1. Regions: We can split our places into regions on the basis of zip codes. This way, all the places that belong to a specific region are stored on a single node. We store information on the region along with the place, so that we can query on the basis of regions too. We can use the user’s region to find the places in that specific region.

   This data partitioning comes with a few challenges. For example, if a region becomes popular during tourist season, it can affect the performance of our system. We might have numerous queries on the server that might result in slow responsiveness to user queries.

2. PlaceID: We can partition data on the basis of PlaceID instead of the region to avoid the query overload in popular seasons or rush hours. We can use a key-value store to store the places. In this case, the key is the PlaceID and the value contains the server in which that place is stored. This will make the process of fetching places more efficient.
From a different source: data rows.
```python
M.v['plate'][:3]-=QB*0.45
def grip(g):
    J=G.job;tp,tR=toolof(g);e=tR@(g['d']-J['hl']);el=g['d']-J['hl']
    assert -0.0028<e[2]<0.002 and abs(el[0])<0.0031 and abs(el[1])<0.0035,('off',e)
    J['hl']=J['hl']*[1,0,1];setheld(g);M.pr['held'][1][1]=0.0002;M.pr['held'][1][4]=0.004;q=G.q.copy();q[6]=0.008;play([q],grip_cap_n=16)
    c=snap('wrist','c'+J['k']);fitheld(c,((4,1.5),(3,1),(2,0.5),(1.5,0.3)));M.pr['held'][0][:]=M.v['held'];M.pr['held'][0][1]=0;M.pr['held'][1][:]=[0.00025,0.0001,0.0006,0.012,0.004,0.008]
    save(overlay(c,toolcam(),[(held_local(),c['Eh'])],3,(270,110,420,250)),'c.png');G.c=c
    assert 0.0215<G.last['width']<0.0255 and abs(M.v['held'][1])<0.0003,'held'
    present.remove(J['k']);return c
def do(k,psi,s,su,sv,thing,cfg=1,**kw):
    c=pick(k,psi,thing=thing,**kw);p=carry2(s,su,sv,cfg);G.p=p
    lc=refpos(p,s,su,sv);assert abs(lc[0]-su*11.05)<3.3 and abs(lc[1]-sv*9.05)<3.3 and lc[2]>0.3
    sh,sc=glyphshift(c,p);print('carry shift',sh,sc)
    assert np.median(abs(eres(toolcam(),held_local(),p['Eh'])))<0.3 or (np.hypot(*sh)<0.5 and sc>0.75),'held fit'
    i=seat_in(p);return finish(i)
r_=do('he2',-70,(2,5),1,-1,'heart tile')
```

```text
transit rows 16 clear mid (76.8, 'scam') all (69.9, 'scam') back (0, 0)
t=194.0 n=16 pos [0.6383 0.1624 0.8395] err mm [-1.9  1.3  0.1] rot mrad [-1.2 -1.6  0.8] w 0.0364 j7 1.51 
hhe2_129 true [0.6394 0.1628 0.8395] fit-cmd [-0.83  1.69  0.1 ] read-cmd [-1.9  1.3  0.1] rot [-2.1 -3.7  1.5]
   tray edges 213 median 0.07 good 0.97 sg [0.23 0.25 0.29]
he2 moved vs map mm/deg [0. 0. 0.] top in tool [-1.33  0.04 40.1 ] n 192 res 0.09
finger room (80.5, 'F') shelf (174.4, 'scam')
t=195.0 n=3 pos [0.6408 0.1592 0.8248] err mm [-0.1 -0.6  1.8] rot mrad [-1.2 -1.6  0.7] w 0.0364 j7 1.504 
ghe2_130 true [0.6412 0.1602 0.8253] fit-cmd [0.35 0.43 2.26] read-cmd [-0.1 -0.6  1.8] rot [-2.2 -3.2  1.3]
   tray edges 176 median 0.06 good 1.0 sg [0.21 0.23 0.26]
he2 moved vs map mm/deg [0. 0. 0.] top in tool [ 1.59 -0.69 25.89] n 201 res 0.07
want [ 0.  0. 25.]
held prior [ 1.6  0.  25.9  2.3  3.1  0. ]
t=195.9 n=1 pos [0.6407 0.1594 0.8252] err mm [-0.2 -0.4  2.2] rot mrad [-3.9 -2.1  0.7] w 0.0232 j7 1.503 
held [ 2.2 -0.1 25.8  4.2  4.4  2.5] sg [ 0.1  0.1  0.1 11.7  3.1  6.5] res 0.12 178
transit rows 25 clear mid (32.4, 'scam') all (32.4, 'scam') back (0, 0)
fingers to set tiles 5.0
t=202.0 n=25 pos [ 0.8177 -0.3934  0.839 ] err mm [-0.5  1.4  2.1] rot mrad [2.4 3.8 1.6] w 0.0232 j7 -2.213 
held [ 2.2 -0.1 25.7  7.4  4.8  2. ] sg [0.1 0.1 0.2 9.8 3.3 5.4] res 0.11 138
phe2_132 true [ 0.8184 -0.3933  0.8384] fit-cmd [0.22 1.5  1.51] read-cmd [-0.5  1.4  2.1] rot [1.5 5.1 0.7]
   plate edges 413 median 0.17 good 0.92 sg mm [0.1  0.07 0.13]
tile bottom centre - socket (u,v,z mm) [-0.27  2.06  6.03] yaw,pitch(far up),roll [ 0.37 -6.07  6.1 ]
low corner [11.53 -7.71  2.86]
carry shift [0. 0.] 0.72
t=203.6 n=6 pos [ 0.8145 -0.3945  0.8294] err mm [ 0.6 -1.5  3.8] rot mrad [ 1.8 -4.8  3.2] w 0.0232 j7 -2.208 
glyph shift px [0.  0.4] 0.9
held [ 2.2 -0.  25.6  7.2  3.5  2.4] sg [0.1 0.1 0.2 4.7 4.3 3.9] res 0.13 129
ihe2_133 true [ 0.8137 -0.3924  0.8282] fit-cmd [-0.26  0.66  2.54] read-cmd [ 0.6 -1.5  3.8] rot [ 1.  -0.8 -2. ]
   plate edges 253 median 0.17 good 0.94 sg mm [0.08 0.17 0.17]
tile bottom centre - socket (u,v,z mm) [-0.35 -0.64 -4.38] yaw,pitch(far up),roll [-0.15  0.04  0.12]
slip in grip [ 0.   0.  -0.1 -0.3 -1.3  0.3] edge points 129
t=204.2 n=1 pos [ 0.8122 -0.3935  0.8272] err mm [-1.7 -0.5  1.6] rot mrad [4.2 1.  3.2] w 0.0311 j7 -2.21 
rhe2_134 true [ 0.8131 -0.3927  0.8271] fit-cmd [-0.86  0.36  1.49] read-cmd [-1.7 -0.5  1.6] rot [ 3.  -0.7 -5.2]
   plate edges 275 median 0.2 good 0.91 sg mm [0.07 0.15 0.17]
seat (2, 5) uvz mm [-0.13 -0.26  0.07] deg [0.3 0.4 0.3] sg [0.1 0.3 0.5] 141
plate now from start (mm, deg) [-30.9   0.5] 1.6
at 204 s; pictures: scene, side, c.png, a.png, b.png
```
So, we’ll opt for partitioning on the basis of places. Moreover, we’ll also use caches for popular places. The cache will have information about that particular place.

Ensure availability#

Consider a scenario where multiple people in the same radius place a search request. If we have a single QuadTree, it’ll affect the availability of the users. So, we can’t rely on a single QuadTree. To cater to this problem, we replicate our QuadTrees on multiple servers to ensure availability. This allows us to distribute the read traffic and decrease the response time. QuadTrees are built on a server, so we can use the server ID as a key to identify the server on which the QuadTree is present. The value is the list of places that the QuadTree holds. The key-value store eases the rebuilding of the QuadTree in case we lose it.

Insert a new place#

We insert a new place into the database as well as in our QuadTree. We find the segment of the new place if the Quadtree is distributed on different servers, and then we add it to that segment. We split the segment if required and update the QuadTree accordingly.

Rank popular places#

We need a service, a rating calculator, which calculates the overall rating of a service. We can store the rating of a place in the database and also in the QuadTree, along with the ID, latitude, and longitude of the place. The QuadTree returns the top 50 or 100 popular places within the given radius. The aggregator service determines the actual top places and returns them to the user.
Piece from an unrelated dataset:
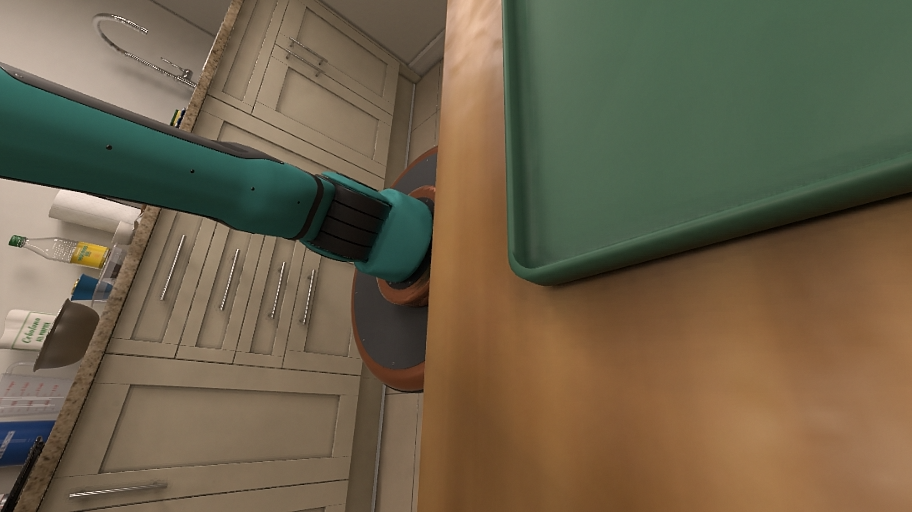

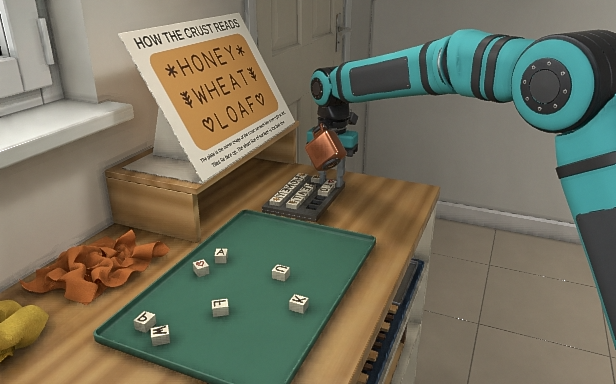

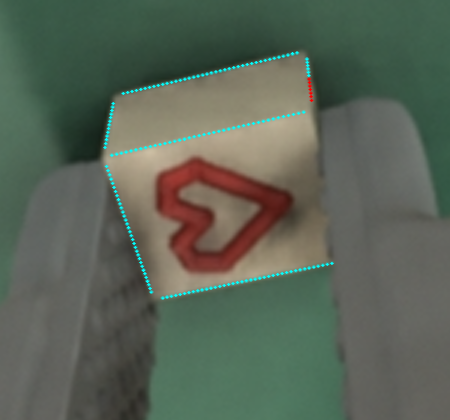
Note: We don’t expect the rating to be updated within hours, as such frequent changes in QuadTrees or databases can be expensive. We update them once a day, when the load is minimal.

Finalized design#

We added a few new components to our design. We introduced caches to store popular places. This allows us to fetch the places much faster. Moreover, we also added a rating calculator that sorts the places based on their ratings. This will enhance user experience, since the places with a good rating will be displayed first.
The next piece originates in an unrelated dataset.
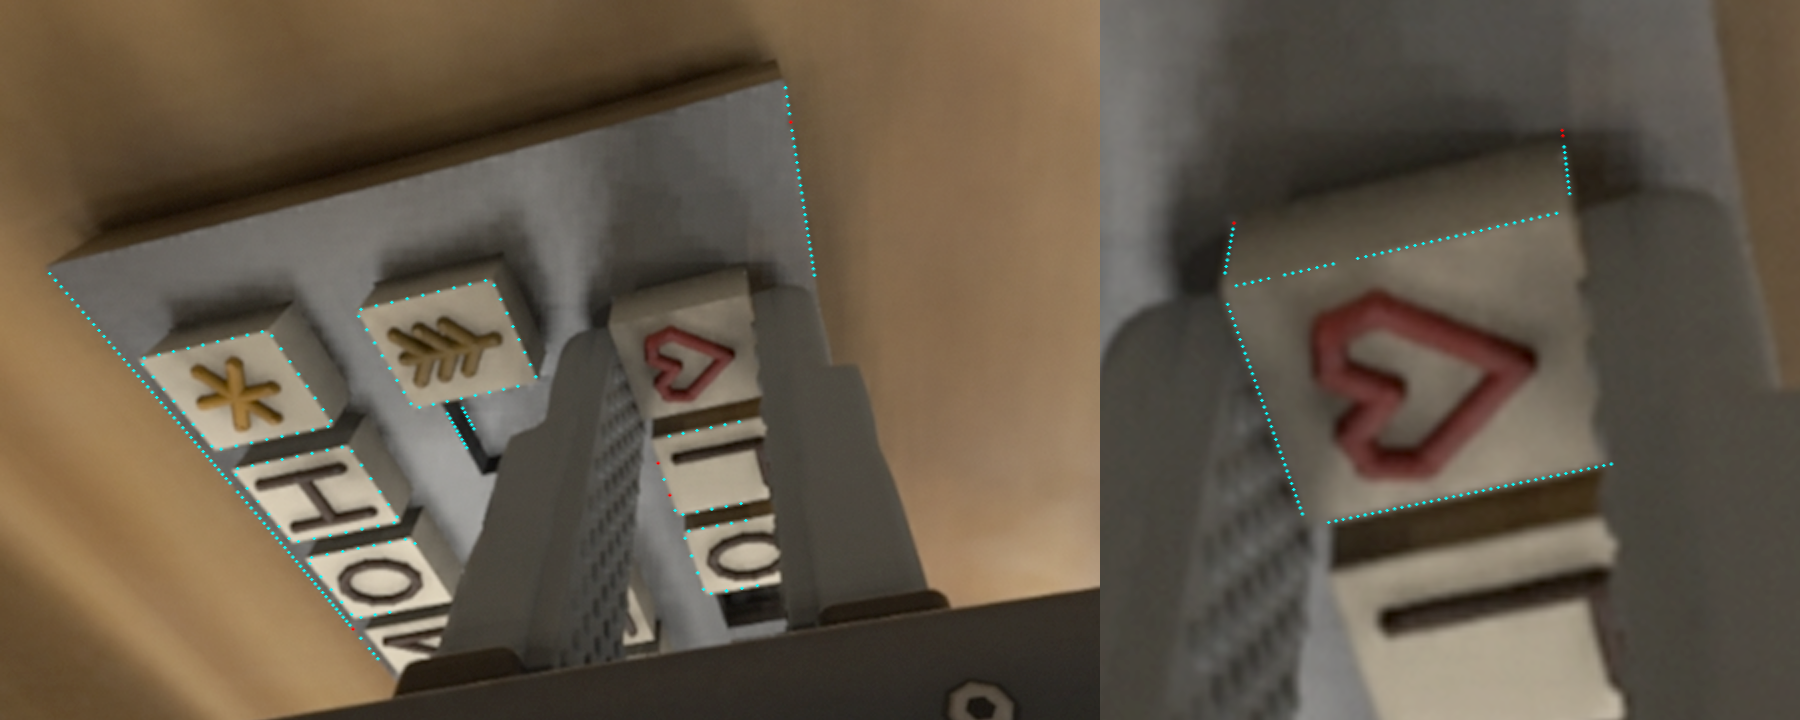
The updated design of our system is shown below:

Evaluation#

Let’s see how our system design fulfills our requirements.

• Availability: We partitioned the data into smaller segments instead of having to deal with a huge dataset consisting of all the places on the world map. This made our system highly available. We also replicated the QuadTrees data using key-value stores to ensure availability.
• Scalability: We split the whole world into smaller dynamic segments. This allows us to search for a place within a specific radius and shorten our search area. We then used QuadTrees in which each child node holds a single segment. Upon adding or removing a place, we can restructure our QuadTrees. So, we were able to make our system scalable.
• Performance: We reduced the latency by using caches. We cached all the famous and popular places, so request time was minimized.
• Consistency: The users have a consistent view of the data regarding places, reviews, and photos because we used reliable and fault-tolerant databases like key-value stores and relational databases.

Summary#

The proximity-based servers allow the user to search for a specific place or places nearby. The map data of the world is huge and dividing it into segments and finding the specific segment was a challenge in itself. So, we used QuadTrees to optimize our search and provided the user with a list of places with minimum latency.